I felt like I was floating.

Not falling. Not rising.

Just suspended in something thick and endless—like red smoke drifting through a sea of nothing. It swirled around me, choking out the stars, the sky, the world. I couldn't feel my limbs. My heart pounded faintly somewhere far away. My skin was hot, too hot. My thoughts were slippery, tugged in a dozen directions at once.

And in the distance, as if carried on a breeze I couldn't feel, a name echoed.

"Braden?"

I turned my head slowly—if I even had a head anymore. The red haze parted just enough to show me things I didn't want to see.

Men, small and defenseless. Running. Screaming. Blood soaking the sand.

And me—towering, ruthless, unstoppable.

Boots crashing down. Hands gripping bodies like they were nothing. My own lips curved in a smirk as my teeth closed around one helpless man's upper half, his scream muffled before it even finished. The others tried to flee. They never got far as they became red stains under my hands and feet.

Chains, Collars decorated the necks of men as they were lead to our Cities. Men marched through the gates, not as citizens but as property. There was cheering. I was cheering. Laughing, even.

I should have been horrified, horrified of the blood stained teeth of my sisters making a meal out of the inferior species that were men, horrified by tiny limbs ripped off of their small bodies.

Instead—I smiled.

"Yes..." I whispered. The word tasted like heat and metal. "This is right. This is the truth."

It felt like fire in my veins. Like justice.

"This is no longer their world," I said louder, standing tall in that misted dreamscape. "It's ours!"

I laughed. I laughed so hard my chest ached. And the mist responded—curling tighter around me like it was alive. Like it was proud.

But then—his face.

Braden.

Just a flicker at first. Green eyes wide. Dirt smudged across his face, but brave. Always brave. Even when afraid. Even when I wasn't myself.

My laughter died.

"What about him?" I asked. The heat dulled a little. "What is his fate?"

The red fog answered me with new images. Braden, lying injured. Braden, screaming as my fingers closed around him. Braden... crying. Crying because of me.

I staggered.

"No, I..." My voice cracked. "I didn't mean to..."

I saw his hand reaching up to me. Not with hate. Not even with fear.

With hope.

"Braden, I—" I stepped toward the image, but it shimmered, slipped away like smoke in wind. "Please don't look at me like that," I whispered.

My heart was hammering now.

U"This isn't me," I muttered. "This isn't me." I cried. "T-this is not what I want!"

***

(Penelope)

(Real World)

The red mist broke apart like shattered glass, and I gasped.

The air hit my lungs like a rush of wind after drowning.

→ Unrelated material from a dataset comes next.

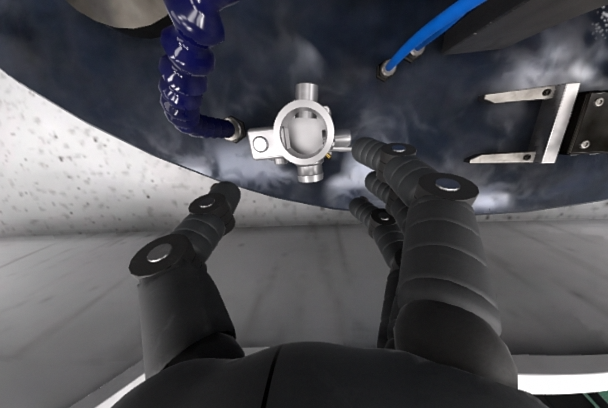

The heat, the sun, the feel of sand beneath my knees—everything came crashing back all at once. I blinked, and the haze in my mind began to clear.

Then I looked down.

Braden.

He was pinned beneath my hand—my enormous, stupid hand—and his body was twitching from the pressure I must have put on him. His face was twisted in pain, and his right arm... oh no. His other hand was trapped between my fingers like a twig in a clamp.

A sound broke in my throat.

"Oh my god—"

I yanked my hand back like I'd touched fire.

Braden sucked in a shaky breath, then slowly, agonizingly, pushed himself up from the ground. I could see the pain in every movement. The grit of his teeth, the way he cradled his arm. His body was covered in dust and bruises. That was me. I had done that to him.

"You finally back to normal?" he said, coughing a little. Then—he laughed. Just a little one, low and dry, but still somehow... lighthearted.

I didn't deserve that.

The tears came before I could stop them. Blurred my vision, slid down my cheeks and hit the sand like tiny droplets of guilt. I tried to speak, to explain, to beg him to understand.

"Braden, I'm..."

But he cut me off. "You're back. That's all that matters."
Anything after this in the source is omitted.